Aeneas, however, did bring with him a slight technical problem.While the Greek geographer Eratosthenes had dated the fall of Troy to 1184 BC, Roman tradition had it that Romulus and Remus founded Rome in 753 BC. But myth was ever flexible. Later juggling of dates resulted in the story of Aeneas settling down and dying in Lavinium south of Rome; his son Ascanius subsequently moving to Alba Longa; and over 300 years later, his descendants Romulus and Remus founding Rome itself.
Section 3A(i)
Jupiter decides to exclude the goddess Discordia from the wedding feast of Peleus and Thetis. This leads to a beauty contest on Mount Ida, judged by the Trojan Paris; and the result of this is that Paris abducts Greek Helen and starts the Trojan War.

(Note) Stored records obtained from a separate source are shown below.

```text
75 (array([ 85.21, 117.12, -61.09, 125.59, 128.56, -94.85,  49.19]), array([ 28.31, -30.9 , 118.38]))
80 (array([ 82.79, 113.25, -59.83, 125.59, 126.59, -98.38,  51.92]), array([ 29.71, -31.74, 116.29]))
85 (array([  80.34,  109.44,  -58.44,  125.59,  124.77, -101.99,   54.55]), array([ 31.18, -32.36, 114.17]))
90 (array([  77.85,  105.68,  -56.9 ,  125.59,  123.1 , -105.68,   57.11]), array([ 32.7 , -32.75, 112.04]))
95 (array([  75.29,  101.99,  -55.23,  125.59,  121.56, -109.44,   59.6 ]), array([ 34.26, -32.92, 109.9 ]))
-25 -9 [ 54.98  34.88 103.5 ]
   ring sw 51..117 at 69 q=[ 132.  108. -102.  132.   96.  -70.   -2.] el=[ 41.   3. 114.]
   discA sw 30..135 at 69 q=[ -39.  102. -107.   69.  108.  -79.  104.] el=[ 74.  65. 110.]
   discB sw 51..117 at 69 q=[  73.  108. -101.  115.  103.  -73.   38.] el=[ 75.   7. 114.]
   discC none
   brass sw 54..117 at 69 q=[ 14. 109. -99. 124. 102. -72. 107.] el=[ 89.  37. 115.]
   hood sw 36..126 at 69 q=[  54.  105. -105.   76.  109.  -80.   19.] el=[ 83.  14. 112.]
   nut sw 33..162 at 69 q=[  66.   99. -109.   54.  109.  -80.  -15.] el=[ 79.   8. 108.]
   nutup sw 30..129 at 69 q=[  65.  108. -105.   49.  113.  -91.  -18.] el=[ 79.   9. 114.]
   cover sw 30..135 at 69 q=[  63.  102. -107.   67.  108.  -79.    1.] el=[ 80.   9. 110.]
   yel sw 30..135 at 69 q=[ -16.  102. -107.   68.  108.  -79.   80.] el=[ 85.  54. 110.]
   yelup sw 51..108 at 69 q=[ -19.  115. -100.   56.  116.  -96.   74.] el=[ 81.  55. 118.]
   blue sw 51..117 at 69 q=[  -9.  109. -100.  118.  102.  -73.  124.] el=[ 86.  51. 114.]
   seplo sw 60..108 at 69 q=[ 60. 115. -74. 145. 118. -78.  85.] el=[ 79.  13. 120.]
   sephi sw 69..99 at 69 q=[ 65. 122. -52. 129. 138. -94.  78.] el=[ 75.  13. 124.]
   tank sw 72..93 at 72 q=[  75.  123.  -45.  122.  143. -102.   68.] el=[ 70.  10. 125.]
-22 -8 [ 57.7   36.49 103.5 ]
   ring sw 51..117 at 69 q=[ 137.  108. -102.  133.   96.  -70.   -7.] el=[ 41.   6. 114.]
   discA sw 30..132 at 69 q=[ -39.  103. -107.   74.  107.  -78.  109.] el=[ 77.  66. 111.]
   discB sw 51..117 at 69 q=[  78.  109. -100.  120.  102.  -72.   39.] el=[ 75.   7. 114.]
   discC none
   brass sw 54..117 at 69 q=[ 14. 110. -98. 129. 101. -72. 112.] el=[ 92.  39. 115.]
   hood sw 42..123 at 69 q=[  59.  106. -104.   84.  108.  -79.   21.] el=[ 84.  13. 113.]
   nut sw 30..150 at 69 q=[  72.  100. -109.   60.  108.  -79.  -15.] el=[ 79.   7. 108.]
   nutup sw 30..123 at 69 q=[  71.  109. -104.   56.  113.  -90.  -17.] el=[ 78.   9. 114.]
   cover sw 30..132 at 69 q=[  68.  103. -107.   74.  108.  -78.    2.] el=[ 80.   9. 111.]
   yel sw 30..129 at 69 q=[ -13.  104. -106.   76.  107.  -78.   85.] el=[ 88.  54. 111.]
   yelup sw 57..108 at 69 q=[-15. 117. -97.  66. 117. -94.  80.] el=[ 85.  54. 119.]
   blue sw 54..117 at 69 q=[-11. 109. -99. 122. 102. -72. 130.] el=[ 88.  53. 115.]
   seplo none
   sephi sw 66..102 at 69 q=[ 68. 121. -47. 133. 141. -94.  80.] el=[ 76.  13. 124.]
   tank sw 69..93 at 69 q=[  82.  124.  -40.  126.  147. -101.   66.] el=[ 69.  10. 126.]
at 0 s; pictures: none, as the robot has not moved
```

ubi Pēleus Thetin in mātrimōnium dūxit, Iuppiter ad epulās deōs plūrimōs conuocāuit, sed nōn Erida (id est, Discordiam). ea īrātissima in mālō aureō scrīpsit ‘fōrmōsissimae’. deinde ad iānuam uēnit et per eam id mālum mīsit in medium. et propter hoc mālum – malum minimum – maxima discordia Iūnōnī, Venerī, Mineruae fuit.